O médico Luís Roberto Campanholi e a Clínica Pierro Ltda, de Campinas (SP), foram condenados a indenizar a família do empresário Wilson Finardi. Ele morreu em Campinas em abril de 1982 depois de tomar uma injeção que continha derivados da penicilina. O paciente era alérgico ao medicamento.

A decisão unânime que condena o médico e o hospital, solidariamente, é da 5ª Câmara de Direito Privado do Tribunal de Justiça de São Paulo. O TJ paulista fixou a indenização em R$ 4 milhões. O médico já foi condenado no Tribunal de Alçada Criminal de São Paulo por homicídio culposo.

A família Finardi foi representada pelo advogado Renato Guimarães Júnior. O advogado deve apelar para majorar o valor da indenização.

O advogado da clínica, Rubens Approbato Machado, informou à revista Consultor Jurídico, que vai recorrer da decisão. “A clínica apenas cumpriu o que foi determinado pelos médicos”, disse.

O julgamento na segunda instância ocorreu no dia 3 de março. Em primeira instância, o juiz José Carlos Metroviche, além de condenar o médico e a clínica, entendeu que o urologista Oswaldo Adib Abib também era responsável pelos danos.

A advogada do urologista — Rosana Chiavassa — afirmou que o urologista apenas assinou o atestado de óbito com base nas informações dos médicos plantonistas. O TJ paulista entendeu que o urologista não deve pagar indenização pelos danos.

Participaram do julgamento os desembargadores Silveira Netto, Marcus Andrade e Corrêa de Moraes.

Histórico

O empresário é de Araras (SP). Ele faria um exame preventivo da próstata em Campinas e seguiria, na manhã seguinte, para uma pesca no Pantanal, em Mato Grosso. Morreu no mesmo dia depois de ter tomado a injeção prescrita por Campanholi. Abib atestou a morte como enfarte no miocárdio, com base nas informações dos plantonistas, segundo sua advogada.

O empresário teria avisado a enfermeira que era alérgico à penicilina. Mas não adiantou. A injeção foi dada mesmo assim. Em seguida, ele começou a passar mal e morreu.

Leia os principais trechos da decisão:

PODER JUDICIÁRIO

TRIBUNAL DE JUSTIÇA DE SÃO PAULO

APELAÇÃO CÍVEL Nº 140.867.4/2

VOTO Nº 12.330

RELATÓRIO

(…)

“Os autores, fls. 550/553, para elevar a verba de ressarcimento moral, aumentar o limite de idade da vítima, para 85 ou 80 anos, e, reconhecimento de que todos os co-réus participaram dos fatos e não havendo, no caso, importância a ser destinada aos atos praticados depois da morte (tentativa de cobertura da morte por choque anafilático). Pede elevação da verba de advogado por adoção do percentual máximo da lei.

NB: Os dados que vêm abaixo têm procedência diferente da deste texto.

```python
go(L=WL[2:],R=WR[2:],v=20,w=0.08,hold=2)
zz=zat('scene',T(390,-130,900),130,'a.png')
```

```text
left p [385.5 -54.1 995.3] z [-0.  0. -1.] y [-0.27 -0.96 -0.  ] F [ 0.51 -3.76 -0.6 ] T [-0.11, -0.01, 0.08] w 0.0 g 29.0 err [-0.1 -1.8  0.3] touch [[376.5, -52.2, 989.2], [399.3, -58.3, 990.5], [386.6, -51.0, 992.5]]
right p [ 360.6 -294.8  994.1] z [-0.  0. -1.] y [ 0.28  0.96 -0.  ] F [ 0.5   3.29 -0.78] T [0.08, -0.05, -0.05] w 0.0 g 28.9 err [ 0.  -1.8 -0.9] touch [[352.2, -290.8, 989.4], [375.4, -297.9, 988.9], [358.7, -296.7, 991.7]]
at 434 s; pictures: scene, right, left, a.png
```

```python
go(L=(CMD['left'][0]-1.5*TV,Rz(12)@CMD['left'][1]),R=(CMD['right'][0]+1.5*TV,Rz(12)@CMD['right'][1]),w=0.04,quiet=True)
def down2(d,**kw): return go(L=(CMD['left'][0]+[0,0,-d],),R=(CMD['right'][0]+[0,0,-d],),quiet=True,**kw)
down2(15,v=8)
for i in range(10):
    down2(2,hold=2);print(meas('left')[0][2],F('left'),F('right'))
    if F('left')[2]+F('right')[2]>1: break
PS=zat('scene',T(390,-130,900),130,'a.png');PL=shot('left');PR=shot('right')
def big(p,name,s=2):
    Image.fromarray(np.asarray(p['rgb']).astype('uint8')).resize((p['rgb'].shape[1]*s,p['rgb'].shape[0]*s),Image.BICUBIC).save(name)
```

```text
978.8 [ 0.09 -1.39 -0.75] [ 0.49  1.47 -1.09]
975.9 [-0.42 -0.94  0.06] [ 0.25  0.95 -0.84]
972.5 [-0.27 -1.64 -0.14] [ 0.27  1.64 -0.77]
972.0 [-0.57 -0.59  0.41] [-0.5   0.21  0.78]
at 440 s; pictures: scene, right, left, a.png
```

O co-réu Oswaldo Adib Abid, fls. 558/588, trazendo preliminar de cerceamento de defesa, consistente em falta de intimação para apresentação de memoriais; falta de intimação de designação de juiz para setenciar no feito, impedido fosse levada exceção de suspeição; inexistência de registro de remessa dos autos para outra Comarca; interrupção do processamento de recurso de agravo de instrumento, paralisados os autos, impondo-se seu julgamento anteriormente ao do apelo; ocorrência da quebra do princípio da identidade física do juiz; e, falta de representação regular no processo dos autores que indica. Aborda também o mérito para concluir pela improcedência da ação.

A co-réu Clínica Pierro Ltda., fls. 642/668, com pedido de julgamento de agravo retido, fls. 419/422, apontado contra a decisão de fls. 417, a qual afastava a argüição de inépcia da petição inicial. Levanta preceito de nulidade da r. sentença por cerceamento de defesa e pela falta de oportunidade para apresentação de alegações finais; reclama a irregularidade face ao julgamento da ação realizado por juiz de outra comarca. Incursiona no mérito e para defender descabida a ação, propondo não ocorrência de fatos que permitam reconhecimento de culpa, por vigilância ou escolha, aponta que não firmada a causa da morte da vítima, trazendo reclamação quanto aos valores dos danos morais, impossibilidade de admitir danos materiais, propondo redução da expectativa de vida da vítima e dos honorários de advogado.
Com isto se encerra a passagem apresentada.